Mudanças climáticas: o presente anunciando o fim!

Hugo Andrade*, de Aracajú, SE

Nas últimas semanas diversos meios de comunicação têm promovido uma massificação de informações sobre desastres ambientais em diferentes locais do planeta. Chuvas descontroladas e enchentes na Alemanha e China; calor acima do comum em locais frios como Canadá; frentes frias com temperaturas baixas em regiões do nordeste brasileiro e neve no sul do Brasil, foram alguns eventos noticiados.

Esses eventos, à primeira vista, parecem ser isolados, mas estão mais interligados que a teia de aranha entre galhos de árvores. Todos esses acontecimentos são consequências dos efeitos das mudanças climáticas. As mesmas mudanças que vimos ou ouvimos falar em filmes como “Seremos história?” e “O amanhã é hoje”, tem comprovado que os desastres atuais não se tratam de premonições, mas comprovação de resultados científicos divulgados na imprensa e meios jornalísticos acadêmicos desde décadas passadas. 

Como se não bastassem os últimos noticiários trágicos, na última semana foi divulgado o mais recente relatório do Painel Intergovernamental sobre Mudanças Climáticas (IPCC- Intergovernmental Panel on Climate Change), o qual tem apontado que devido a interferência humana os níveis de aquecimento do planeta terra tem aumentado constantemente, principalmente nos últimos dois milênios.

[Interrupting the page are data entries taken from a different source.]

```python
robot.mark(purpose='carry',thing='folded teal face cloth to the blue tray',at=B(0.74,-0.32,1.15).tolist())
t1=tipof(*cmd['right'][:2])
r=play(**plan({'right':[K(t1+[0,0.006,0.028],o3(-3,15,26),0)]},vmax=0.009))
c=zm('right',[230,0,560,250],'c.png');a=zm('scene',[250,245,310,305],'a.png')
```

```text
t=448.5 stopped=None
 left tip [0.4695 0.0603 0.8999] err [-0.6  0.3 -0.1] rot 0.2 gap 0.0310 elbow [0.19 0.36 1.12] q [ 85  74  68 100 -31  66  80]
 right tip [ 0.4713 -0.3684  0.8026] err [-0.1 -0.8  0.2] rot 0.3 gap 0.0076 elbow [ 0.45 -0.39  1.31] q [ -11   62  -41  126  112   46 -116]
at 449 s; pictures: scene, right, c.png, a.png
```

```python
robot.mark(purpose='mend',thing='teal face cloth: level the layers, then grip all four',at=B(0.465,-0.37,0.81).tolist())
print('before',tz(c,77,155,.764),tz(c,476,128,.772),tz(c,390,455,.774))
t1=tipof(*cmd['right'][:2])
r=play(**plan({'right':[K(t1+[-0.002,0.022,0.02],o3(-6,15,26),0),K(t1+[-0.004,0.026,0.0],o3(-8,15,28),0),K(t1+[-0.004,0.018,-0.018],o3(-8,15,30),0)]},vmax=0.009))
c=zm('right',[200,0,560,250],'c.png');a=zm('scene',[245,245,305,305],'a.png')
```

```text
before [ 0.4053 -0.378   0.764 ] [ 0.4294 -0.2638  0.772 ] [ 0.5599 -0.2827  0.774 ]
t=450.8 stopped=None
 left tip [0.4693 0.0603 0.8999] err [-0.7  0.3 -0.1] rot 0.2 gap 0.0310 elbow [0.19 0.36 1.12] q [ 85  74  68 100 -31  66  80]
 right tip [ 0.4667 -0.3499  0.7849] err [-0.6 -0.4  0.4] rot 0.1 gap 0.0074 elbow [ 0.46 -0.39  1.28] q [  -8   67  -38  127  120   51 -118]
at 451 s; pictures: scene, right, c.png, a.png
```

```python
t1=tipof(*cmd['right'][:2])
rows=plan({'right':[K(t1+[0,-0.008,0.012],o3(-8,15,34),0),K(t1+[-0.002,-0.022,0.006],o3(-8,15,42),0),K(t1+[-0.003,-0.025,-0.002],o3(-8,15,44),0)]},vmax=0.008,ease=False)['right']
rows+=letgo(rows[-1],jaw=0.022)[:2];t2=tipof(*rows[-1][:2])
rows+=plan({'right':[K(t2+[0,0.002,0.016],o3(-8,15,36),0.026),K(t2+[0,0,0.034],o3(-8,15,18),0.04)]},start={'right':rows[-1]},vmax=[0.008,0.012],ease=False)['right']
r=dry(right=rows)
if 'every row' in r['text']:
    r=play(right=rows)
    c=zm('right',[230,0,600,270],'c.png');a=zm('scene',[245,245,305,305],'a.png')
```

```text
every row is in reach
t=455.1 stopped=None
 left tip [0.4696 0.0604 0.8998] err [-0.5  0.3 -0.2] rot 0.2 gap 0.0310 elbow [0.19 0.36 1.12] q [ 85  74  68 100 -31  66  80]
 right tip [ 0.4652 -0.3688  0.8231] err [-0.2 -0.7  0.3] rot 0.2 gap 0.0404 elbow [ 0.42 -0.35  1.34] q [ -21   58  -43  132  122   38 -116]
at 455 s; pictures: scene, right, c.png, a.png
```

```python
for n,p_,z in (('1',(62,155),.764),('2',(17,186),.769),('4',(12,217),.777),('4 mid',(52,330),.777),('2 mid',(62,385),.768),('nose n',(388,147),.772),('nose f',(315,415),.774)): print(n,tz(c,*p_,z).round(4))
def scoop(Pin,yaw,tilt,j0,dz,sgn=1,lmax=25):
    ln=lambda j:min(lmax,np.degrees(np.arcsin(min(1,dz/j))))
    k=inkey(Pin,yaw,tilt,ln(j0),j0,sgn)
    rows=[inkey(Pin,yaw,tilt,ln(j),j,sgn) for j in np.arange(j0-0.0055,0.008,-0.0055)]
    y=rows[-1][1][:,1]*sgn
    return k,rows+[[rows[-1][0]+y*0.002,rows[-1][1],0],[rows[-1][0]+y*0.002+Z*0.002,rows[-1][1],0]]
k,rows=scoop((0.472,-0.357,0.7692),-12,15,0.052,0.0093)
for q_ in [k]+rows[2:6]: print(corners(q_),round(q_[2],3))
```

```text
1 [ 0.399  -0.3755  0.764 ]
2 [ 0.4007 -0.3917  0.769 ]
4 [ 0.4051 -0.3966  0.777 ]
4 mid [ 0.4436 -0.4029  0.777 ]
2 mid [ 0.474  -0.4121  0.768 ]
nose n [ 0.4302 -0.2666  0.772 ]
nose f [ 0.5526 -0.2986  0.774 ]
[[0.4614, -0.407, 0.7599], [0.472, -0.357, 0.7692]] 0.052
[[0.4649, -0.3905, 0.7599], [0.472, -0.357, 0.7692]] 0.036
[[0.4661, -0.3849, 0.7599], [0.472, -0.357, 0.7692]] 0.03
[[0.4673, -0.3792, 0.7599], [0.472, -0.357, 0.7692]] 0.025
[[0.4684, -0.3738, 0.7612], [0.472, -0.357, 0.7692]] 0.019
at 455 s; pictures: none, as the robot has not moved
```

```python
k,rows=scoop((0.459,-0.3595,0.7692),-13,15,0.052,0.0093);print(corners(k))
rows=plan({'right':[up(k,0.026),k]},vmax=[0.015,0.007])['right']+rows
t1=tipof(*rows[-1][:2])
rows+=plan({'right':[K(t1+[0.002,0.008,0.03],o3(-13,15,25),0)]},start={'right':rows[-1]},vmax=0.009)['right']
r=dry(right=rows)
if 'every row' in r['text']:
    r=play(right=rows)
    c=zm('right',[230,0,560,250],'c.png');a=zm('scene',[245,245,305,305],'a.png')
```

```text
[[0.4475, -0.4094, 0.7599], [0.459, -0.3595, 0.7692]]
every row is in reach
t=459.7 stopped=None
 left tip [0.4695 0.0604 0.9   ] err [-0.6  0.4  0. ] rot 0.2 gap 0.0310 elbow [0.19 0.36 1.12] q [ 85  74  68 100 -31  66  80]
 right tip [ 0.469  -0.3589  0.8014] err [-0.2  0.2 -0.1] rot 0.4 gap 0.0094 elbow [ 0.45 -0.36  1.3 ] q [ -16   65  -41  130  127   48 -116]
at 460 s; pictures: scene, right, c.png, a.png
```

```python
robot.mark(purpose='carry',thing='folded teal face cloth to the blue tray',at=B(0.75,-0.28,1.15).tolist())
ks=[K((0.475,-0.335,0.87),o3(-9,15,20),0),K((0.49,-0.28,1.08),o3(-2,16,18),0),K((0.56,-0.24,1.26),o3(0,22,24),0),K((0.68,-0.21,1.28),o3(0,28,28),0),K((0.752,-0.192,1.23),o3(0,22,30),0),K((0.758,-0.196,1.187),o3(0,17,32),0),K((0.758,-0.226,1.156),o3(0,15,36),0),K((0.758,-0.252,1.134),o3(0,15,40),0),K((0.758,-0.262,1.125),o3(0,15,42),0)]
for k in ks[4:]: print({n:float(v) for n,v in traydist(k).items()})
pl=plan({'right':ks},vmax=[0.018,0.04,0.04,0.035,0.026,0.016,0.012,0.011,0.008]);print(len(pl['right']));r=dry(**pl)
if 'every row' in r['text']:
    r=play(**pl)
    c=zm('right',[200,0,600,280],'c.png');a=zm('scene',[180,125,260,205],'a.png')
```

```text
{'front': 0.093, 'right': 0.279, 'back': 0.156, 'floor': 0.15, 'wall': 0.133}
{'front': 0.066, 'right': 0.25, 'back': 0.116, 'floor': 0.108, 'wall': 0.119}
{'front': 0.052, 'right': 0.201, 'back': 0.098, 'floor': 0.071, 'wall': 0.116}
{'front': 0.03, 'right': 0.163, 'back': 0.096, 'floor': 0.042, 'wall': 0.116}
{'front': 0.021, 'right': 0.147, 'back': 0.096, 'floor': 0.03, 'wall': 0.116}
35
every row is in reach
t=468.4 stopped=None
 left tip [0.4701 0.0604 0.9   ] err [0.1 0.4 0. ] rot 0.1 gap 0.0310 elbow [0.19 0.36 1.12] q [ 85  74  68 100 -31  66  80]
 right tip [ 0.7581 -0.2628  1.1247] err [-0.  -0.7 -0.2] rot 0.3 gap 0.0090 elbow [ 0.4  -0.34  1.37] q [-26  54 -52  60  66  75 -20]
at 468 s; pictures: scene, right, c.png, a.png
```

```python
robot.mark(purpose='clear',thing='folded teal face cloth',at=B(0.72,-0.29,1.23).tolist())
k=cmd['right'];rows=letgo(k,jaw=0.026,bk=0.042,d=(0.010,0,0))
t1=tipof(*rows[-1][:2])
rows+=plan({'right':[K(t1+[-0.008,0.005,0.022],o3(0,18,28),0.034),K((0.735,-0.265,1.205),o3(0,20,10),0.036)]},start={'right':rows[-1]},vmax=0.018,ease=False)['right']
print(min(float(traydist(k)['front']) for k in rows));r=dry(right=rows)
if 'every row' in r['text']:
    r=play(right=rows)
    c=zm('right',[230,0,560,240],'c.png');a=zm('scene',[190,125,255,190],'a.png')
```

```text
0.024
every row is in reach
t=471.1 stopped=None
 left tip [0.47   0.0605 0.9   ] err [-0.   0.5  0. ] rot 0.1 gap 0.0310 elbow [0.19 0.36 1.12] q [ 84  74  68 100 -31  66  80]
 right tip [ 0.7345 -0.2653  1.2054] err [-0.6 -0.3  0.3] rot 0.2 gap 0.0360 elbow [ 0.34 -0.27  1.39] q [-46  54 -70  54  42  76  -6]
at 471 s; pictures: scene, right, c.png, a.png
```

Figura: Evidência do aquecimento global demonstrando o derretimento do gelo no Alaska. Foto registrado no século XX (esquerda) e século XXI (direita) sob mesmo ângulo. Adaptada do banco de imagens da NASA.
Aumento de temperatura global. Adaptada do IPCC (2021).

E se não revertermos a situação em que nos encontramos, os diferentes cenários para o futuro demonstram que as temperaturas devem aumentar cada vez mais. “O inverno está vindo” (The winter is coming– GOT) troca cena pelo “O inverno chegou” (The winter is here). A realidade está posta, o mundo foi avisado, a ciência ignorada e continuamos despreparados para o caos que nos assola.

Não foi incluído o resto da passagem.